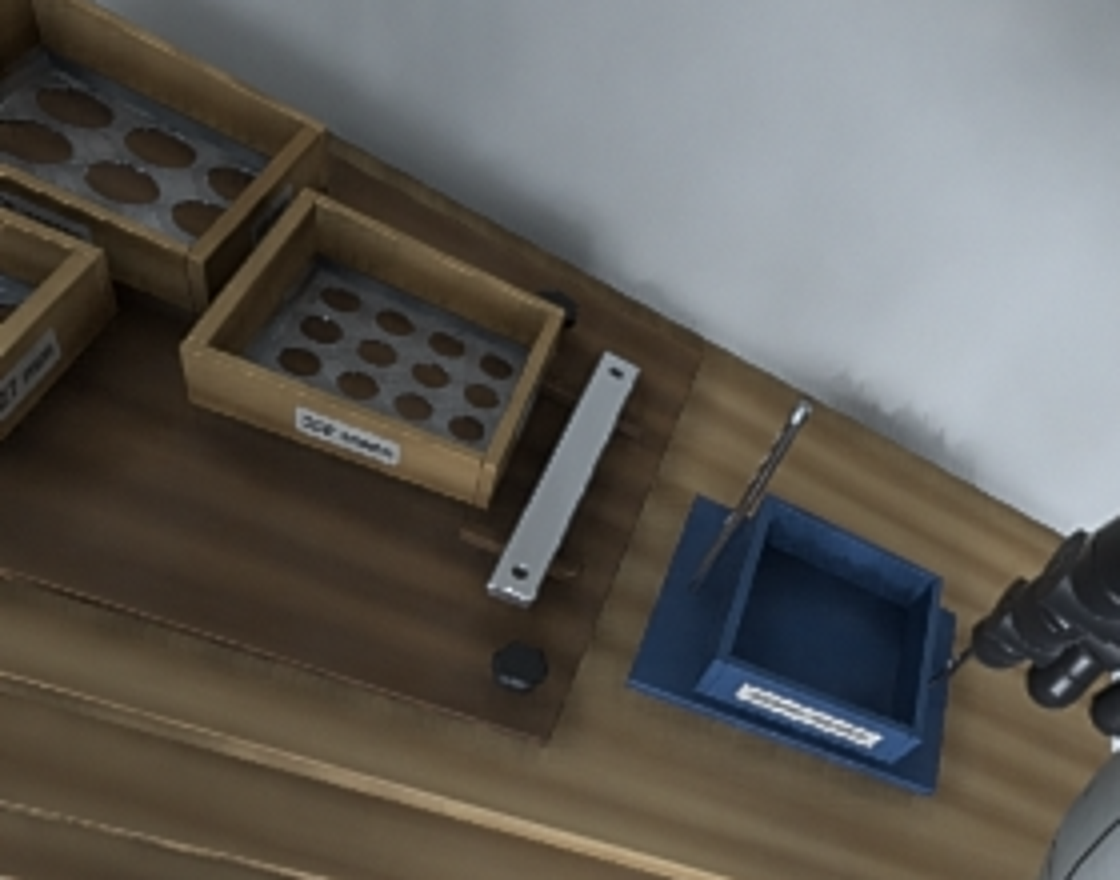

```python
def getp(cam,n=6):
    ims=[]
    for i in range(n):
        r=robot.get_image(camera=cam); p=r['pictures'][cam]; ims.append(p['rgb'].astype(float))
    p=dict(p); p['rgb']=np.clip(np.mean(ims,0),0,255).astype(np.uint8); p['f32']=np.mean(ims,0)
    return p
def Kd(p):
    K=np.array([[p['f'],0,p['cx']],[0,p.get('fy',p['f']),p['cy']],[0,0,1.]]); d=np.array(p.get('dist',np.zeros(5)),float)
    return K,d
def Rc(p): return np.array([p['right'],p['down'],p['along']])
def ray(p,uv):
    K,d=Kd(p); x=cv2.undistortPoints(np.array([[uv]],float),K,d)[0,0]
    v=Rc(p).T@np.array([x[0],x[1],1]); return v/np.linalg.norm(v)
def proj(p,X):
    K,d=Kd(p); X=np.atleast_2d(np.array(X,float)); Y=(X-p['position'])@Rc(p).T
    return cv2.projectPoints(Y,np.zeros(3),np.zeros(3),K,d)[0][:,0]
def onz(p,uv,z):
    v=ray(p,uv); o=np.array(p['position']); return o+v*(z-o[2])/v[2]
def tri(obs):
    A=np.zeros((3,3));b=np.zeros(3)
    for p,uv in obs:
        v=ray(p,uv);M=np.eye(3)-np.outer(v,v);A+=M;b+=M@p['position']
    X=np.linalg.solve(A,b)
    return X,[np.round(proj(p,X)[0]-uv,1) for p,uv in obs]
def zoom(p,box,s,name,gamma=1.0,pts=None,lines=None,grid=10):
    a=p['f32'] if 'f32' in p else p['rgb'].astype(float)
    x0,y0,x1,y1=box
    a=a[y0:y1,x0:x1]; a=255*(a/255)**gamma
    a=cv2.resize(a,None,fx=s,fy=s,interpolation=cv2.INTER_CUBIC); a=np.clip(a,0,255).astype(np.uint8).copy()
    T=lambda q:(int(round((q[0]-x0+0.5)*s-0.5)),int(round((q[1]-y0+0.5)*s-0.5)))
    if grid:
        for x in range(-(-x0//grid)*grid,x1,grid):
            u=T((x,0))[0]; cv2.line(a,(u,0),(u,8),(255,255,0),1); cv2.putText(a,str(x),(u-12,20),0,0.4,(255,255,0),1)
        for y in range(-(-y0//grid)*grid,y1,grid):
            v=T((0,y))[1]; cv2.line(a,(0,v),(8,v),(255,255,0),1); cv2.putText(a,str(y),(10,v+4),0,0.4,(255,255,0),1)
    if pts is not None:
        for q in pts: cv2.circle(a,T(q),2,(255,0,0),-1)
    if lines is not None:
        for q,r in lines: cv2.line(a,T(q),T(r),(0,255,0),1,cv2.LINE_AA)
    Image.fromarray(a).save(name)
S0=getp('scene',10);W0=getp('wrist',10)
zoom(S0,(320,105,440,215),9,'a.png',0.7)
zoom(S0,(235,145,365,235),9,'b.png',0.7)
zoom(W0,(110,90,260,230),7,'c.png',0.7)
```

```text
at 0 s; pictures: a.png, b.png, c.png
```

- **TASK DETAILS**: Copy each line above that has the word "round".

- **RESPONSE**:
    return X,[np.round(proj(p,X)[0]-uv,1) for p,uv in obs]
    T=lambda q:(int(round((q[0]-x0+0.5)*s-0.5)),int(round((q[1]-y0+0.5)*s-0.5)))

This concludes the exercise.